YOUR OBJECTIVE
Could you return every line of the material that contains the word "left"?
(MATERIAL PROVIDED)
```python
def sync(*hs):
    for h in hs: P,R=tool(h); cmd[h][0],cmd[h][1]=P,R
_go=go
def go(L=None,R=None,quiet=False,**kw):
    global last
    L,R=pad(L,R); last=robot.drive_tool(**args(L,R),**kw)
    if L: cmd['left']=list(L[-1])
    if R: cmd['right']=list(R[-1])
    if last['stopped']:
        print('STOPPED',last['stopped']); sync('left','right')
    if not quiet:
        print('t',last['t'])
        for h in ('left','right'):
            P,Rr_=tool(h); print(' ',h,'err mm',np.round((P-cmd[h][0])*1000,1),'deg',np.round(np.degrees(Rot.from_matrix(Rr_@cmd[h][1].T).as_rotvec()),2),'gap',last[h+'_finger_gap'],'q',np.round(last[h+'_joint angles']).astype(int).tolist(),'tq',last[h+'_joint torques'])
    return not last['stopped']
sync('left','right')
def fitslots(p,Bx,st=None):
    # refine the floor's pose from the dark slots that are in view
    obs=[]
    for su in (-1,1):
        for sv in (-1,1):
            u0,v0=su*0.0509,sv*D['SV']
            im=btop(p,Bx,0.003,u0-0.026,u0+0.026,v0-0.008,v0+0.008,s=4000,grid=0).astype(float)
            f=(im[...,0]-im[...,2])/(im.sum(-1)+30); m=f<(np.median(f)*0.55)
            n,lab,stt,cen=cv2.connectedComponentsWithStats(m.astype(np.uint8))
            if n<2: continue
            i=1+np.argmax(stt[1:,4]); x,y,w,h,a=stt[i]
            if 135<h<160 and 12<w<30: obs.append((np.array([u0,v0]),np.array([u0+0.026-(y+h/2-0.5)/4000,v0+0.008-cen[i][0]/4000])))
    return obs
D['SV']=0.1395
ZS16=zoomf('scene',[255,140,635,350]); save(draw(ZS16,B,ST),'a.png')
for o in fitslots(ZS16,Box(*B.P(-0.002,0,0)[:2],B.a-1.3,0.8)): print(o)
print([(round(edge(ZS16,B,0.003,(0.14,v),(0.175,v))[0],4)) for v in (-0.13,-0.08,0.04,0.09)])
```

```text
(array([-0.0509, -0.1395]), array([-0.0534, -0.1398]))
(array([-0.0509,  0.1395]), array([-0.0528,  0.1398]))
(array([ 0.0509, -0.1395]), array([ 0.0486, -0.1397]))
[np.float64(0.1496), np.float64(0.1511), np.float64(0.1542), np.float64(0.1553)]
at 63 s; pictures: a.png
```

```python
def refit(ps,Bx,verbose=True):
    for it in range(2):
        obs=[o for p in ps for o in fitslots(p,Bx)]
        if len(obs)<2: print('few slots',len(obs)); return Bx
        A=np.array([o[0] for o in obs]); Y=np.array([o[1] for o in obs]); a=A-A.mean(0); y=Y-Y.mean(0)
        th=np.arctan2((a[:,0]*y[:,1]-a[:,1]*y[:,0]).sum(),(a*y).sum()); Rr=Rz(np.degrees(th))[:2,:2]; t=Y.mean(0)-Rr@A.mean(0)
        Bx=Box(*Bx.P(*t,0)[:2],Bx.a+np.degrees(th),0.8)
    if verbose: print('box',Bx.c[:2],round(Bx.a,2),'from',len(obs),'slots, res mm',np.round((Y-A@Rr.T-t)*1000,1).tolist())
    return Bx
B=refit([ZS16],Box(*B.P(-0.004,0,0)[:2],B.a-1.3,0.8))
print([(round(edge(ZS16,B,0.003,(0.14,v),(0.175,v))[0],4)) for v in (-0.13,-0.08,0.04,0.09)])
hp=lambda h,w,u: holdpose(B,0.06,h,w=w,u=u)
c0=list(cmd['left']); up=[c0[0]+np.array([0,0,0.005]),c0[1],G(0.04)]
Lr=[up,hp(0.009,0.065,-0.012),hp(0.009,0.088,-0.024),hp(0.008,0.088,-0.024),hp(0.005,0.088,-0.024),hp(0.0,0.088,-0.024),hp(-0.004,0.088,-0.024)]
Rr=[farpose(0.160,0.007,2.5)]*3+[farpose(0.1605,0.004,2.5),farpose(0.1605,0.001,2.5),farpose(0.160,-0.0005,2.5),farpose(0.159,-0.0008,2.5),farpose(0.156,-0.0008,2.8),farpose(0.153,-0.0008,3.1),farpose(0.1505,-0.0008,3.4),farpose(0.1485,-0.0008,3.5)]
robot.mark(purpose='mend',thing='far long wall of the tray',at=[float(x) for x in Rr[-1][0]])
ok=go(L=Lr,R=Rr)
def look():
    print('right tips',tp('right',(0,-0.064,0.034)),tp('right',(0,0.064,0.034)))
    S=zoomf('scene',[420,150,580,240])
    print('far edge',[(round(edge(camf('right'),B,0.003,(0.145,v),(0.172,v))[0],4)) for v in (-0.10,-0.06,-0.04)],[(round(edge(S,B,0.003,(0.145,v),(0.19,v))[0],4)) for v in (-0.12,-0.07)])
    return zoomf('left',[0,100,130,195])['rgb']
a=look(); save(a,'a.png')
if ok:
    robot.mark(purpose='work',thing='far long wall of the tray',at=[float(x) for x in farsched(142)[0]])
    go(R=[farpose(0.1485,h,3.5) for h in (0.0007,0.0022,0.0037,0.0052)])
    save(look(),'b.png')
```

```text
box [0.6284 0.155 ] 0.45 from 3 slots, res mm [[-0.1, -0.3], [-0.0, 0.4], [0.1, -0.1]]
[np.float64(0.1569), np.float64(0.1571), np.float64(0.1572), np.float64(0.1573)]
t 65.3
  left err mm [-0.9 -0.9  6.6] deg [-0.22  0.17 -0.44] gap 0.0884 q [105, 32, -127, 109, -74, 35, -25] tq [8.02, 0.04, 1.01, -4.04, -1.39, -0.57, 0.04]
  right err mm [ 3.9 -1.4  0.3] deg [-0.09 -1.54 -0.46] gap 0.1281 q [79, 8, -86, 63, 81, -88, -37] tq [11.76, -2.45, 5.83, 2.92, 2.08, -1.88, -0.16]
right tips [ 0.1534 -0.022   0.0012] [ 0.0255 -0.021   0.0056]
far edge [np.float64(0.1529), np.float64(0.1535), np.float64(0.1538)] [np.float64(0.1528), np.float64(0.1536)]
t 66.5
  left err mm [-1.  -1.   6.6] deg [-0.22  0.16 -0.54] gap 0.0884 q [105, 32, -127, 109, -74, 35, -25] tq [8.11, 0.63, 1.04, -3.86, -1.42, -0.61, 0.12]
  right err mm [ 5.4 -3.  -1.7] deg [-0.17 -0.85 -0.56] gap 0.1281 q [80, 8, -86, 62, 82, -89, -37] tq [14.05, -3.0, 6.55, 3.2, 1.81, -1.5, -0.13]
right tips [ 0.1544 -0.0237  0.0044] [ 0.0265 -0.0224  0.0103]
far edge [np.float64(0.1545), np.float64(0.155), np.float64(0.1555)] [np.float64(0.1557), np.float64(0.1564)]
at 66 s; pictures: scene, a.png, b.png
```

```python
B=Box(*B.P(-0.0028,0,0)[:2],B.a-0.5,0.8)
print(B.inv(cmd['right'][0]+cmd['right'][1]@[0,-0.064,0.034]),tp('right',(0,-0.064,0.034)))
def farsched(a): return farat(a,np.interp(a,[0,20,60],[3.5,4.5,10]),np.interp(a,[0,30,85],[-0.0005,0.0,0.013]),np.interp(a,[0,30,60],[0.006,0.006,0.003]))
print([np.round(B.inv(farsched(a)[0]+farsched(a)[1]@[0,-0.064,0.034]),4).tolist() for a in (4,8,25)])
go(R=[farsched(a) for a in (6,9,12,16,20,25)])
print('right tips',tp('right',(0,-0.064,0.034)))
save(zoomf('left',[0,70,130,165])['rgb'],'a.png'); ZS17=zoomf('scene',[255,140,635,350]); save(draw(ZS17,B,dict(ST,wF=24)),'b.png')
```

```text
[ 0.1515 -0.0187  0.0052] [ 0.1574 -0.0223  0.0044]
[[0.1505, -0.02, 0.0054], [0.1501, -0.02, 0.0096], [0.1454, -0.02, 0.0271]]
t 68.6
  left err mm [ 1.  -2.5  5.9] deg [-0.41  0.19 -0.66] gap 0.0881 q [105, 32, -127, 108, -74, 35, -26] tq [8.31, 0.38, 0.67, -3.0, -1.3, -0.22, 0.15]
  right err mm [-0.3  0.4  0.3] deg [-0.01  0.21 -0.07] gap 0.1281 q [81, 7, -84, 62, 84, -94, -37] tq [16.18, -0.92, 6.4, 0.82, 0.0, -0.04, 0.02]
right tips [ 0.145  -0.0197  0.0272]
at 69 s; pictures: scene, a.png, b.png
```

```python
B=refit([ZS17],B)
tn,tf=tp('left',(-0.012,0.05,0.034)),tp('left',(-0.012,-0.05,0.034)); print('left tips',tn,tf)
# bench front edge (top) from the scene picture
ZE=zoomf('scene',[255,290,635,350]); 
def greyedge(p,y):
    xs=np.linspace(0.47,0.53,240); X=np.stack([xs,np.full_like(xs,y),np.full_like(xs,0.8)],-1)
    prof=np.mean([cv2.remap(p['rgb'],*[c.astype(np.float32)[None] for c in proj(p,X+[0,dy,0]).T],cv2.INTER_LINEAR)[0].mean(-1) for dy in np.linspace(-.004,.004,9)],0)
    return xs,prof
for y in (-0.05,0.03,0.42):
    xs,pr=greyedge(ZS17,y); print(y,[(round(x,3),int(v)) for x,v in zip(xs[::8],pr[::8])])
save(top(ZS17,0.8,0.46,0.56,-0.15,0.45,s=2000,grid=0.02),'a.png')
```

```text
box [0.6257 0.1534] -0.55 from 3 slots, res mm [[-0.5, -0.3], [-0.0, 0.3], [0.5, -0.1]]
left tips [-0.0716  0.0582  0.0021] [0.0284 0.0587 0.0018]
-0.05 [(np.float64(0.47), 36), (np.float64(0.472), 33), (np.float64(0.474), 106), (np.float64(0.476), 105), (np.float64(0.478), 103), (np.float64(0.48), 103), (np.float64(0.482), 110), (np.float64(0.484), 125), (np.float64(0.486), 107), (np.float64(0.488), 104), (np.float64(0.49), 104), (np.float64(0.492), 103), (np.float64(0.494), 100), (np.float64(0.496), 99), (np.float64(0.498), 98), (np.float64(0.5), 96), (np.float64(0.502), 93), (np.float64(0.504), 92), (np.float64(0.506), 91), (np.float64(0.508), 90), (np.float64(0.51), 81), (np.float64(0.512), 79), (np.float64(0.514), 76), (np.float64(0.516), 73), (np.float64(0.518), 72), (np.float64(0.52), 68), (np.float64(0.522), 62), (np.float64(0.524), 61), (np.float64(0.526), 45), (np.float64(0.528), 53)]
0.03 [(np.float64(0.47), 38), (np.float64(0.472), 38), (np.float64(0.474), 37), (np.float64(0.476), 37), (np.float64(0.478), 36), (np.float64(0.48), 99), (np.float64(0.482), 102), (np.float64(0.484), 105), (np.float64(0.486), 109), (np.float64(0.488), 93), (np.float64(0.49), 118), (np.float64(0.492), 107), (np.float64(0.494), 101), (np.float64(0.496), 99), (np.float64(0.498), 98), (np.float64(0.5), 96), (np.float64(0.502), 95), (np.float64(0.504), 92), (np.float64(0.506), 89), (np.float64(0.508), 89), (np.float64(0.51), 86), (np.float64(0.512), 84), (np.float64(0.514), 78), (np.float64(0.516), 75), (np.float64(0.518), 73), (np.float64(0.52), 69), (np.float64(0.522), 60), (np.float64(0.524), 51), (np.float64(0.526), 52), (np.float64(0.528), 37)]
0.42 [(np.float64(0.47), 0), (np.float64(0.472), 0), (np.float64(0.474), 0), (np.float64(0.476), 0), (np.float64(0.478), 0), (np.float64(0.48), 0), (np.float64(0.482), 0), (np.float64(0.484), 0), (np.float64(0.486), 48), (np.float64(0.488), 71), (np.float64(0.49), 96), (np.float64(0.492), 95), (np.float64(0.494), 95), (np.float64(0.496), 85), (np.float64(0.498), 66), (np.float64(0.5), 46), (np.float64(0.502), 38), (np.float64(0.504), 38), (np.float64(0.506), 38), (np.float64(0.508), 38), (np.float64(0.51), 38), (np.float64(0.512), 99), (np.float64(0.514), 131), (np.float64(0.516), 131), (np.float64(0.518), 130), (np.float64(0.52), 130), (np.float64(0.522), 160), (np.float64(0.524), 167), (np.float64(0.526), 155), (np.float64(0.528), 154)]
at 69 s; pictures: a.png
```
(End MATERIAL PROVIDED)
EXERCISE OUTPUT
    if L: cmd['left']=list(L[-1])
        print('STOPPED',last['stopped']); sync('left','right')
        for h in ('left','right'):
sync('left','right')
c0=list(cmd['left']); up=[c0[0]+np.array([0,0,0.005]),c0[1],G(0.04)]
    return zoomf('left',[0,100,130,195])['rgb']
  left err mm [-0.9 -0.9  6.6] deg [-0.22  0.17 -0.44] gap 0.0884 q [105, 32, -127, 109, -74, 35, -25] tq [8.02, 0.04, 1.01, -4.04, -1.39, -0.57, 0.04]
  left err mm [-1.  -1.   6.6] deg [-0.22  0.16 -0.54] gap 0.0884 q [105, 32, -127, 109, -74, 35, -25] tq [8.11, 0.63, 1.04, -3.86, -1.42, -0.61, 0.12]
save(zoomf('left',[0,70,130,165])['rgb'],'a.png'); ZS17=zoomf('scene',[255,140,635,350]); save(draw(ZS17,B,dict(ST,wF=24)),'b.png')
  left err mm [ 1.  -2.5  5.9] deg [-0.41  0.19 -0.66] gap 0.0881 q [105, 32, -127, 108, -74, 35, -26] tq [8.31, 0.38, 0.67, -3.0, -1.3, -0.22, 0.15]
tn,tf=tp('left',(-0.012,0.05,0.034)),tp('left',(-0.012,-0.05,0.034)); print('left tips',tn,tf)
left tips [-0.0716  0.0582  0.0021] [0.0284 0.0587 0.0018]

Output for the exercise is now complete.